For i = MIN_NODE To MAX_NODE
Debug.Print "Node: " & i & " is at relative depth of " & .Depth(i)
Next
End With
End Sub
Last edited by Ellis Dee; Mar 24th, 2007 at 02:04 PM.
This one here, for example, generates a complete depth chart for any given node in only 8 lines of code. (Not counting comments, variable declarations, and the WITH...END WITH statement, all of which are technically optional.)
heh, to needlessly drive this point home, here's the same function in its most compact form:
vb Code:
Private Sub FindDepths(plngRoot As Long, plngNode As Long, ByVal plngLevel As Long)
Dim i As Long
nod(plngRoot).Depth(plngNode) = plngLevel
For i = 1 To UBound(nod(plngNode).Neighbors)
If nod(plngNode).Neighbors(i) <> plngRoot And (nod(plngRoot).Depth(nod(plngNode).Neighbors(i)) = 0 Or nod(plngRoot).Depth(nod(plngNode).Neighbors(i)) > plngLevel + 1) Then FindDepths plngRoot, nod(plngNode).Neighbors(i), plngLevel + 1
Next
End Sub
Impressive how much power you can pack into just a few lines of code, isn't it?
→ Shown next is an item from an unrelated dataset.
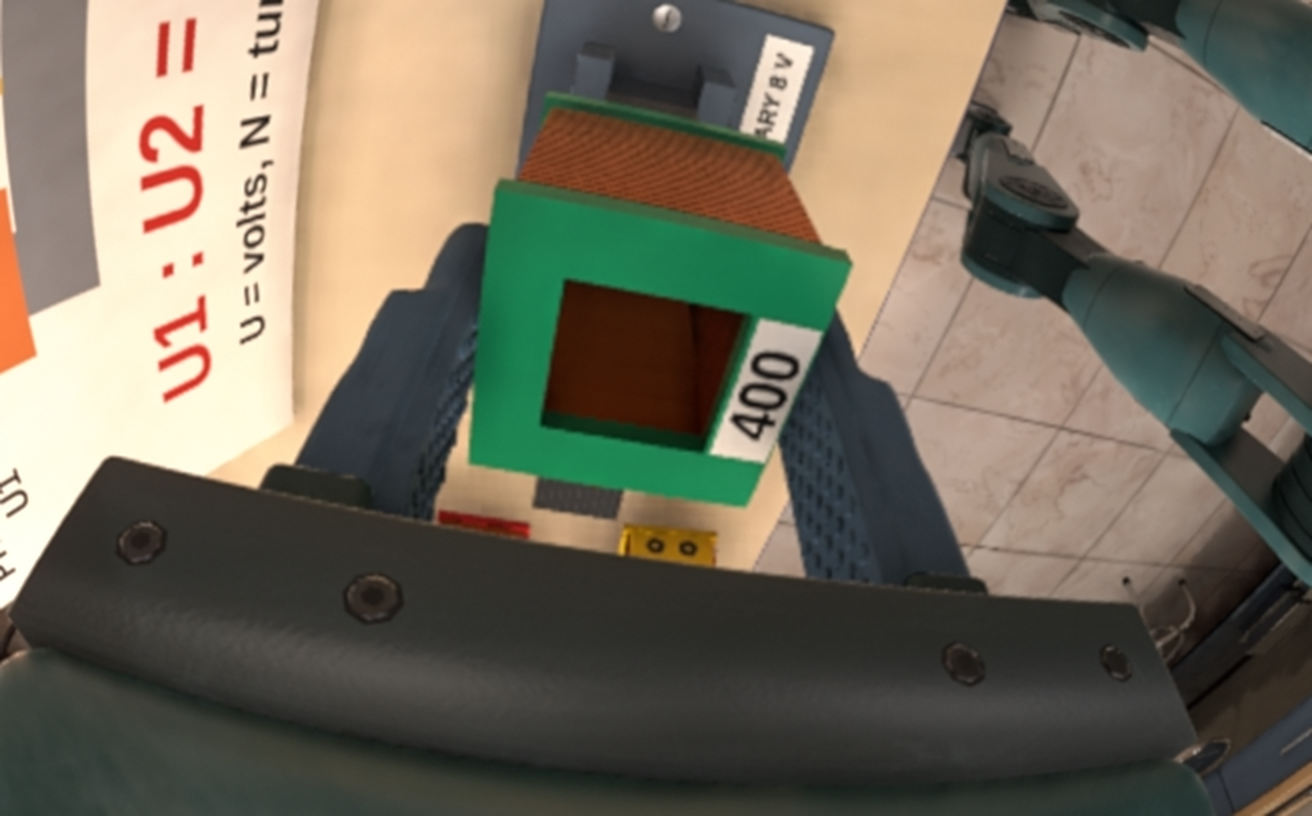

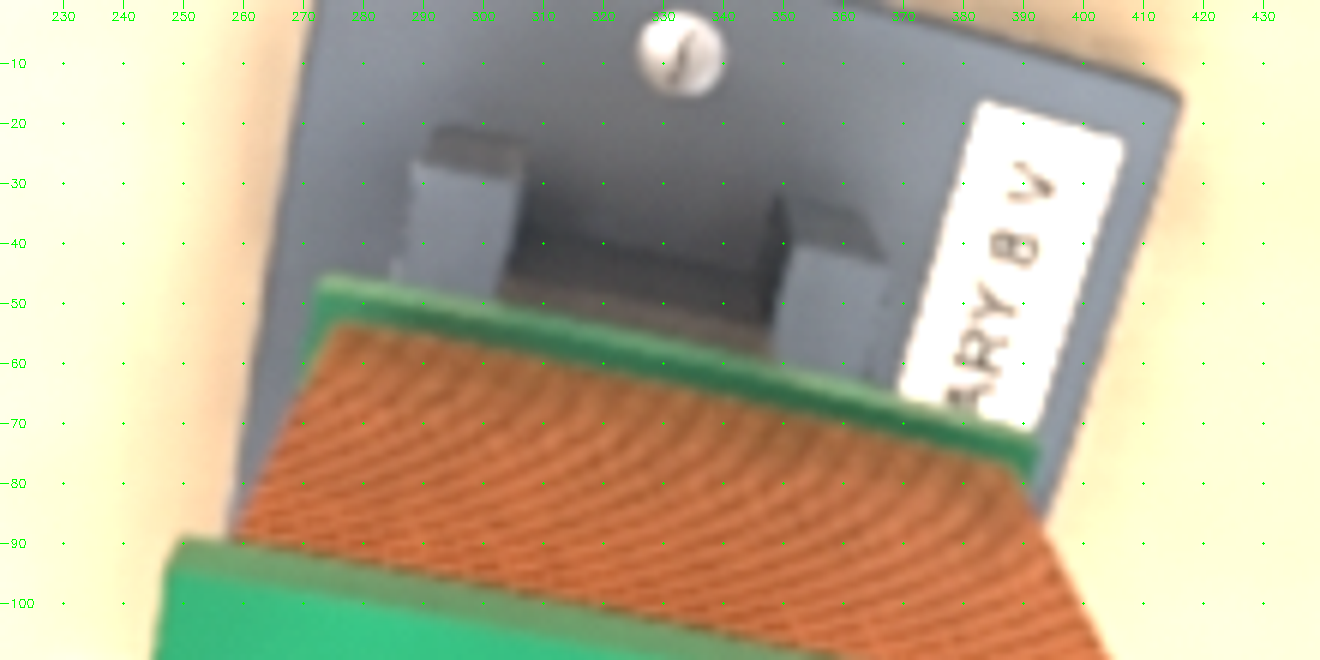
This is a pretty good example of why exactly it is better to create longer code with more variables even when they aren't strictly necessary. The first version I posted isn't going to win any awards for readability/maintainability, but this compact version would truly be a nightmare to have to debug.
I didn't mean to imply that it was particularly difficult. Just not as simple as the intuitive nature of our brains.
Agreed. The drawback is that our intuitive nature lends itself to error, whereas a computer -- given a correct set of instructions -- will get it right every time.
It just occured to me that I completely ignored the one-way relationship, but luckily the logic is sound enough to catch it properly. It shows one step from 11 to 13, and two steps from 13 to 11.
Ellis, Logophobic, you're right, it is one-way relation and doesn't need to consider all path possible, only the shortest one is considered.
Really thanks Ellis for showing me how it could be done, thanks for the comments also. It works in my case and it has provided a fundamental to expand my project.